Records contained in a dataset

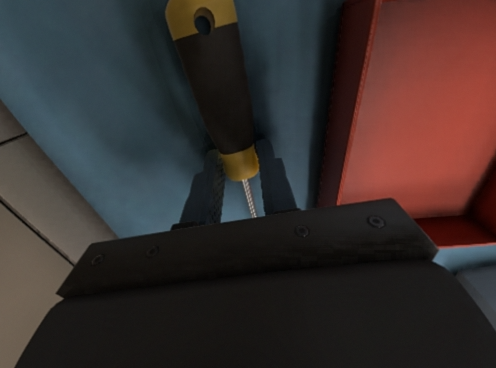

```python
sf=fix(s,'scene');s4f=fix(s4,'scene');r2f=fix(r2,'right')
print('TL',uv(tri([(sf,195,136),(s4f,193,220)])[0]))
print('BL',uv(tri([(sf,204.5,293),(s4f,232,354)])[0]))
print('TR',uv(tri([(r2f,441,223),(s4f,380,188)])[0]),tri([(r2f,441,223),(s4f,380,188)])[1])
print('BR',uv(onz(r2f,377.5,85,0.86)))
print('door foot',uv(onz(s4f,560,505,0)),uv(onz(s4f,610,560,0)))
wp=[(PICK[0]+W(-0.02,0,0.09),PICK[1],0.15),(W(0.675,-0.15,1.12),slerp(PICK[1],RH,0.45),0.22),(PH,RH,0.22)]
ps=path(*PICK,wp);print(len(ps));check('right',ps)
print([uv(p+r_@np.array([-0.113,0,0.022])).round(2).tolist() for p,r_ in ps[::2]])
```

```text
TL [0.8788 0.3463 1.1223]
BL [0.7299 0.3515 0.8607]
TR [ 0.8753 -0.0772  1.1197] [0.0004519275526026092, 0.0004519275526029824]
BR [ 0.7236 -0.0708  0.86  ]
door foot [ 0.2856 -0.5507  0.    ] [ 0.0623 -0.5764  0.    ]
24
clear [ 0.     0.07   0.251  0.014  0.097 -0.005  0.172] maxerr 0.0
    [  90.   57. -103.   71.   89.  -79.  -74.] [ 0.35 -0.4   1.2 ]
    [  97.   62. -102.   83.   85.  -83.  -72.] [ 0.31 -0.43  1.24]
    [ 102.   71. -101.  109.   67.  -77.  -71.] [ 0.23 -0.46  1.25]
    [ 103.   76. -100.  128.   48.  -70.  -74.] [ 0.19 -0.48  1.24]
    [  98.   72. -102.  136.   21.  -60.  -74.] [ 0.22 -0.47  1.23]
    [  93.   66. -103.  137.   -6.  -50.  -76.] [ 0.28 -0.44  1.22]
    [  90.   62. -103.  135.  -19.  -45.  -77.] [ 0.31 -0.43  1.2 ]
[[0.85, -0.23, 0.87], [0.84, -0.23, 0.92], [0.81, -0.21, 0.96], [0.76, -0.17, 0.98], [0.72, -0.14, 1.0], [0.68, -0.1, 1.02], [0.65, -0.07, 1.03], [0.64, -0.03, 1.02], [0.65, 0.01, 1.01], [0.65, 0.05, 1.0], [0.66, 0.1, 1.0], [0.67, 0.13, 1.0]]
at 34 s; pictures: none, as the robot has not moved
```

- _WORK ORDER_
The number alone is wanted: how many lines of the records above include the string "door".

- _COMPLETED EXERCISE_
2